Ancora quel disagio, ma ancora una volta Heria si sentì paralizzata dalla paura. Per questo non si mosse quando lui fece scorrere il palmo verso il suo seno, arrivando a stringerlo e a chinare il viso per baciarlo.

Una lacrima brillò nella notte.

«Fermo!» La voce di Amir lo bloccò per un istante. Lefam si voltò lentamente per guardare il suo avversario. «Sta' lontano da lei!»

Lo stregone valutò la minaccia: era un uomo forte, certo, e in un combattimento corpo a corpo avrebbe sicuramente perso; ma lui aveva la magia dalla sua, perciò allungò un braccio e lo immobilizzò contro il tronco di un albero, grazie a una strana forza che gli bloccava anche il respiro.

«È lui? È questo il vincitore del tuo succulento trofeo?» le chiese con voce disgustata. «Non posso averti, non posso toccarti, eppure lui può tutto, non è così, miserabile sgualdrina?»

Heria ricominciò a piangere: ogni parola era una ferita nel petto, la consapevolezza che non ci sarebbe stata salvezza per lui.

«Non posso ordinare al mio cuore chi amare.»

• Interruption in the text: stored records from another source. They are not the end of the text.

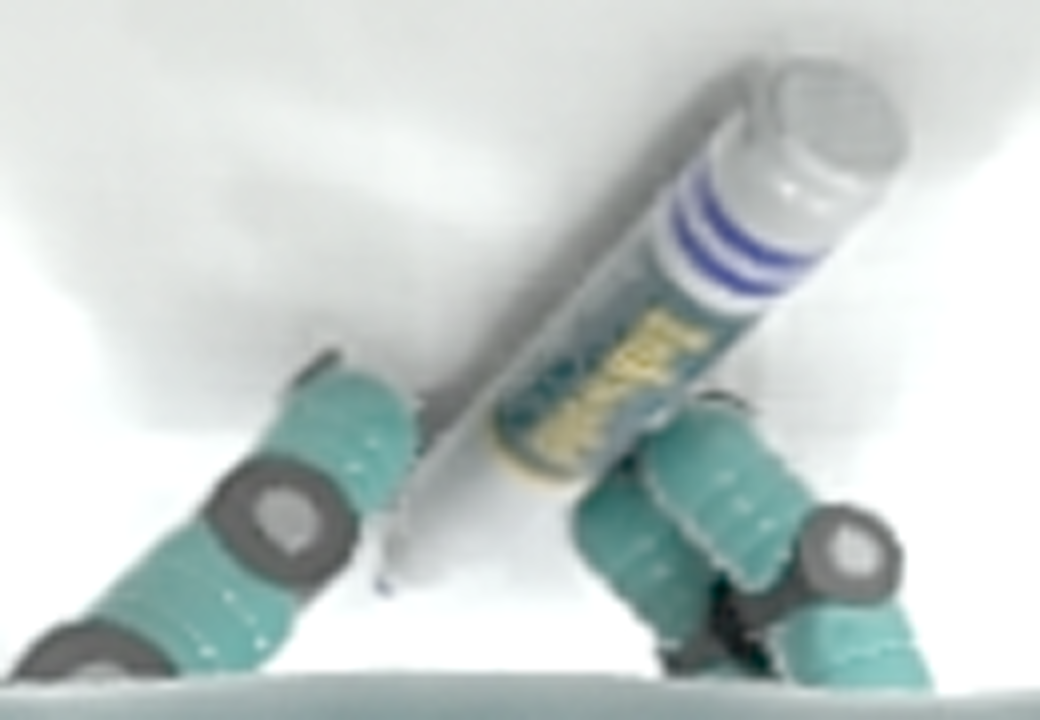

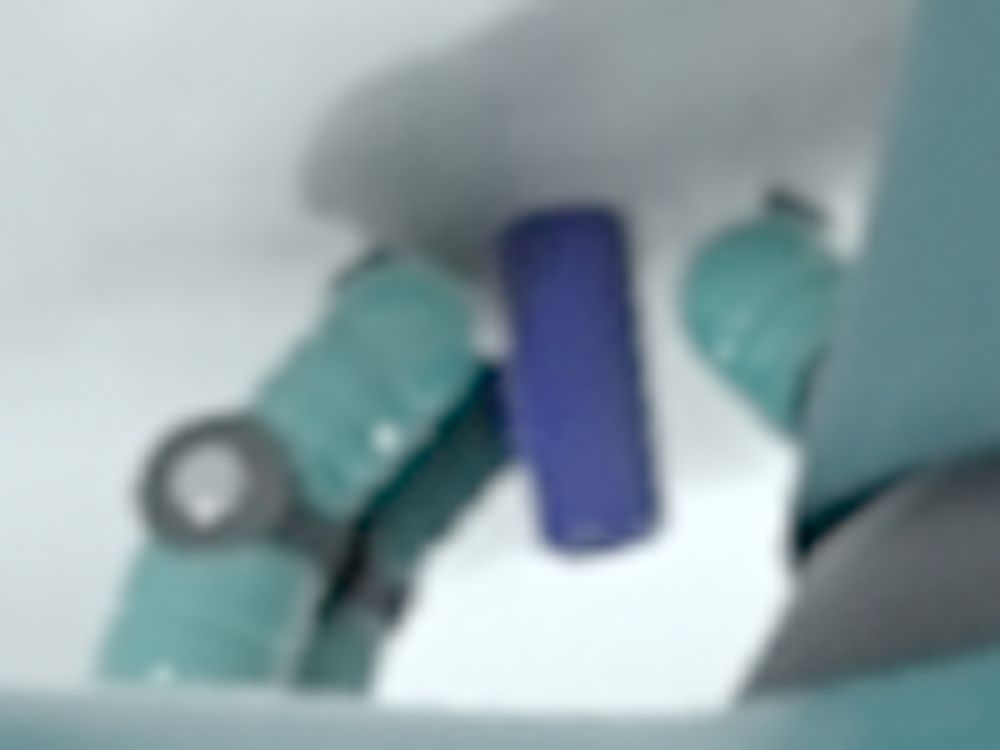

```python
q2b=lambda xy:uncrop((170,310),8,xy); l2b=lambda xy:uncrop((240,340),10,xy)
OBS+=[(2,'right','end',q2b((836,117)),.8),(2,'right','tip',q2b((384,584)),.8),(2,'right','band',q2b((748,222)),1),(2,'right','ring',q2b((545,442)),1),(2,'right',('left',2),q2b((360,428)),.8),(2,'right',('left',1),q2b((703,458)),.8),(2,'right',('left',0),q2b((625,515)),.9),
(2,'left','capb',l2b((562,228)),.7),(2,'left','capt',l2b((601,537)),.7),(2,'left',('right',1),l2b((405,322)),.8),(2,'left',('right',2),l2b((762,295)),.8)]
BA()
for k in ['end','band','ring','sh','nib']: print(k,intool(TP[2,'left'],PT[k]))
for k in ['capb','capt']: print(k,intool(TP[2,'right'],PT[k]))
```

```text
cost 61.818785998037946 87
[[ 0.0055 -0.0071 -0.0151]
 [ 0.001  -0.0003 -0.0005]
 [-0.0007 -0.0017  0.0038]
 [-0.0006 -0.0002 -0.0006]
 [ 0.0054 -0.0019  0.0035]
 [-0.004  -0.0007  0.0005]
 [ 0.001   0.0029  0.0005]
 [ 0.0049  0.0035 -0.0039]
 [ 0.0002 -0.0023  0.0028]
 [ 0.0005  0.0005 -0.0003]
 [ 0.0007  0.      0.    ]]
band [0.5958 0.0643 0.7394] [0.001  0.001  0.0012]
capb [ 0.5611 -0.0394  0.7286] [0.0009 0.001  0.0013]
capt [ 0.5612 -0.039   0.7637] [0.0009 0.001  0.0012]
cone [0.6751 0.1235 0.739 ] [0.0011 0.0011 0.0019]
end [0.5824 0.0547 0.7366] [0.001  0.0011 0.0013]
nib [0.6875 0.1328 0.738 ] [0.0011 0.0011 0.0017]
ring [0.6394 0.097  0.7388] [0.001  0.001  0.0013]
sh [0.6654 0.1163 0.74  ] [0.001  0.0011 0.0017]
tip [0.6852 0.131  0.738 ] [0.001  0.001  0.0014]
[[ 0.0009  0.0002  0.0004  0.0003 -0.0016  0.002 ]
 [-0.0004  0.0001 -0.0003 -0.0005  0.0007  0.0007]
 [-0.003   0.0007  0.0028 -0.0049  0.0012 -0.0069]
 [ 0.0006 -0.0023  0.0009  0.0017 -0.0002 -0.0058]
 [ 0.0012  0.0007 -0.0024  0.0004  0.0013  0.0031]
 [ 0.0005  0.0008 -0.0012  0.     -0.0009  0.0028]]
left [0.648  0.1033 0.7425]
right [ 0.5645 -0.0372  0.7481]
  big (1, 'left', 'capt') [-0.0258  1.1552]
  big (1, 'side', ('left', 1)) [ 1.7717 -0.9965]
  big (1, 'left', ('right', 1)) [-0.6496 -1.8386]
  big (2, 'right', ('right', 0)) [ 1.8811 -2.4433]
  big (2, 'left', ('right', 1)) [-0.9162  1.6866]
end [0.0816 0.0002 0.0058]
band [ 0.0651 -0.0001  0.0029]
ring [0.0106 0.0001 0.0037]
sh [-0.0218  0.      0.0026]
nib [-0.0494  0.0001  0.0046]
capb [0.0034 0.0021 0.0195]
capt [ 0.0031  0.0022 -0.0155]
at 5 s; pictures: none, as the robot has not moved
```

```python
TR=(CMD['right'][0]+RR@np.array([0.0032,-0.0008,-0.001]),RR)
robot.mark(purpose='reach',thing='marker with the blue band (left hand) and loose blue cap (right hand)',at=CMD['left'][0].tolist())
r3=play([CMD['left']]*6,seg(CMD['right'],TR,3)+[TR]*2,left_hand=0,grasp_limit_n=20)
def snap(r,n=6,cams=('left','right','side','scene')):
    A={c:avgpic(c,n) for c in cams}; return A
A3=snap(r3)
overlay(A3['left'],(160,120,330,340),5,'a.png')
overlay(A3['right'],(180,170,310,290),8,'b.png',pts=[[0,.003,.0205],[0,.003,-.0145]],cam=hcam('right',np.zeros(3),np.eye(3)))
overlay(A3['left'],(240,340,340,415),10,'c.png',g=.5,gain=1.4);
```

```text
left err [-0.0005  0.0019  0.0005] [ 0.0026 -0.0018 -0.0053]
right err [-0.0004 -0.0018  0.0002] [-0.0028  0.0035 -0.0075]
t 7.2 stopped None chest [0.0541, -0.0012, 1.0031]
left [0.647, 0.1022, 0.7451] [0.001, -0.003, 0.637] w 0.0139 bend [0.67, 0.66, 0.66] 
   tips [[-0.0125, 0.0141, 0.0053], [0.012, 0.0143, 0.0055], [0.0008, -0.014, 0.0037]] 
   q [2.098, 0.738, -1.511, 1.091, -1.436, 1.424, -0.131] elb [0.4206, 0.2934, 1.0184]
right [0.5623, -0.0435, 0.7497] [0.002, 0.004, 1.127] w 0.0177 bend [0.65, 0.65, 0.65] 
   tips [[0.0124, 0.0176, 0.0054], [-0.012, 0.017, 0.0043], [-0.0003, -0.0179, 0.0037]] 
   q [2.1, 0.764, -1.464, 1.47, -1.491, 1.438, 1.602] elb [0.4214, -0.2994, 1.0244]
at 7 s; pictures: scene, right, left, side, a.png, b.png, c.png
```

La voce della donna si insinuò nelle crepe aride del suo cuore, percorrendole e allargandole: «Allora, se non potrai essere mia, nessuno potrà averti!»

L'urlo che seguì sprigionò una sfera di luce che avvolse la ragazza, la sollevò in alto nel cielo e la portò all'interno della luna, dove sarebbe rimasta imprigionata da lì all'eternità.

Amir gridò. Gridò tutto il suo dolore, mentre guardava inerme il suo amore abbandonare questa terra.

Lefam rise. Rise tutto il suo male; si voltò verso colui che ormai non rappresentava più una minaccia: «Non disperare, essere insulso. Sarò magnanimo con te e farò in modo che tu possa vederla ancora.»

Ma era solo un altro trucco, un altro modo per suscitare sofferenza in Amir, poiché lo trasformò in un lupo.


E fu così che da quella notte la luna risplende di un candido chiarore, bello e puro come la bella Heria, e che il lupo canta il suo dolore alla luna, perché lì è custodito il suo vero amore, ormai perduto.

Nessuno sa che fine abbia fatto Lefam, ma alcune voci dicono che abbia lasciato il paese e che viaggi solo di giorno, mentre di notte rimane rintanato in qualche locanda, mantenendo le finestre ben serrate, per non far entrare spiragli di luna.